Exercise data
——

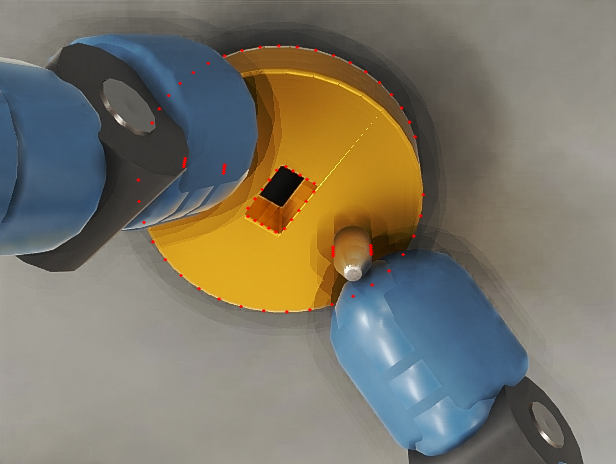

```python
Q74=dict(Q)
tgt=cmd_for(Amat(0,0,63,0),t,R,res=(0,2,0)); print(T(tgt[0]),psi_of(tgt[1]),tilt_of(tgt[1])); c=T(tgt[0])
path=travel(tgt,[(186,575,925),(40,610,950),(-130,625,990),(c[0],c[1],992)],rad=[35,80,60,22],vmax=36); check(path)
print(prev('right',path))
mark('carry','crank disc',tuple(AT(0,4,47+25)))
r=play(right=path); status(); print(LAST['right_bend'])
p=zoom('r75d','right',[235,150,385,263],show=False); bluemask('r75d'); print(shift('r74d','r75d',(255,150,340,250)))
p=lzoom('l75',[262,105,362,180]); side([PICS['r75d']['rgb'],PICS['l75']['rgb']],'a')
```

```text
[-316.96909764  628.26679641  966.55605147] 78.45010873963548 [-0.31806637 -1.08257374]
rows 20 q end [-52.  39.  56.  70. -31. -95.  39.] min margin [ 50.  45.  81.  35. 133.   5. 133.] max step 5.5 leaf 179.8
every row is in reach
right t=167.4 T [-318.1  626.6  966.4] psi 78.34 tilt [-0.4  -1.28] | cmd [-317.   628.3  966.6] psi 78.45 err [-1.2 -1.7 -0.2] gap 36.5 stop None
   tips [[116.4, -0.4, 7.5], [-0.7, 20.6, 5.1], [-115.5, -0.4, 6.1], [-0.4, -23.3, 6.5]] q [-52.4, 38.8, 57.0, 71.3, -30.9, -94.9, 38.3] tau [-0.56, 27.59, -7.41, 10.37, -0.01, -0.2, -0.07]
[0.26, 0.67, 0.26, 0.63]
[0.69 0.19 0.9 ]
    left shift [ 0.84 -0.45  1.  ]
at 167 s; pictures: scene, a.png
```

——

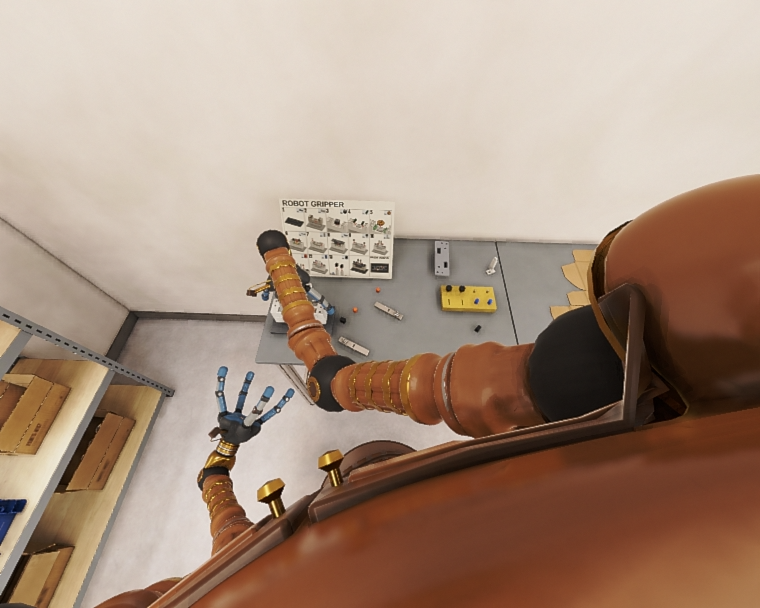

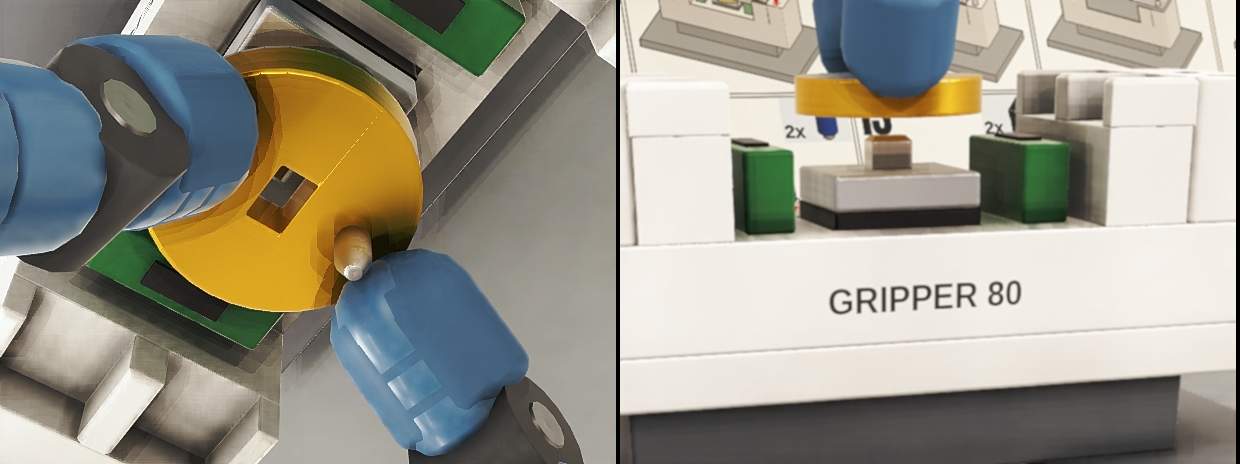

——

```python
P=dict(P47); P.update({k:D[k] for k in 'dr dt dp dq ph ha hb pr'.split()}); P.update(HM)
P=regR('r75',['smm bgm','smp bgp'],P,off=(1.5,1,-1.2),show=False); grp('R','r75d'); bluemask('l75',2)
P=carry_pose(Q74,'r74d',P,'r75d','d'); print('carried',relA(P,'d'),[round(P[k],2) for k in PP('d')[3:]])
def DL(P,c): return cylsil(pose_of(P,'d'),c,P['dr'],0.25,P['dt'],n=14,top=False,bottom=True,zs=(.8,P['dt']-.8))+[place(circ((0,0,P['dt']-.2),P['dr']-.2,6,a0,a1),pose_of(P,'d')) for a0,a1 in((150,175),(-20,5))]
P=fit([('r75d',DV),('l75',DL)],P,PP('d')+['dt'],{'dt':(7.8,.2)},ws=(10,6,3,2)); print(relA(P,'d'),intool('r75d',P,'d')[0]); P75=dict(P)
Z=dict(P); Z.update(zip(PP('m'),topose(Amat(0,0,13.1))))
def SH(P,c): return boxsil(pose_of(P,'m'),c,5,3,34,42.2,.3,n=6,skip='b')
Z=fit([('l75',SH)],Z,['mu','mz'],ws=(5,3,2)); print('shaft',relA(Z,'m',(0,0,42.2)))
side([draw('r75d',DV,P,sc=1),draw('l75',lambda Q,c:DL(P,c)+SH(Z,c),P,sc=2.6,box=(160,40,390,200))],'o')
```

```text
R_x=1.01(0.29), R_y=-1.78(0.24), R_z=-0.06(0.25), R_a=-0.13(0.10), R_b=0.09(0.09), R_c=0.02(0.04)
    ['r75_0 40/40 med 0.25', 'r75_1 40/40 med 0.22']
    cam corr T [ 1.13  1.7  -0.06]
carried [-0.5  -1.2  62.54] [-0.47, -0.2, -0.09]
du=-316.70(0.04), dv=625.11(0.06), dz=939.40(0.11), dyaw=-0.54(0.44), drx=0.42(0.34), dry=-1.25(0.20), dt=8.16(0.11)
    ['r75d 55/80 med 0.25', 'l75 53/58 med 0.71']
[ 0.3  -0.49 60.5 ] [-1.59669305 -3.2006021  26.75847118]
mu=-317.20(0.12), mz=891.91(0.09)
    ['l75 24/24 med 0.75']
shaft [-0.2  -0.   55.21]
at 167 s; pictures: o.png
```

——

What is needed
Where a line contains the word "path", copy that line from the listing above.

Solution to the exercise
path=travel(tgt,[(186,575,925),(40,610,950),(-130,625,990),(c[0],c[1],992)],rad=[35,80,60,22],vmax=36); check(path)
print(prev('right',path))
r=play(right=path); status(); print(LAST['right_bend'])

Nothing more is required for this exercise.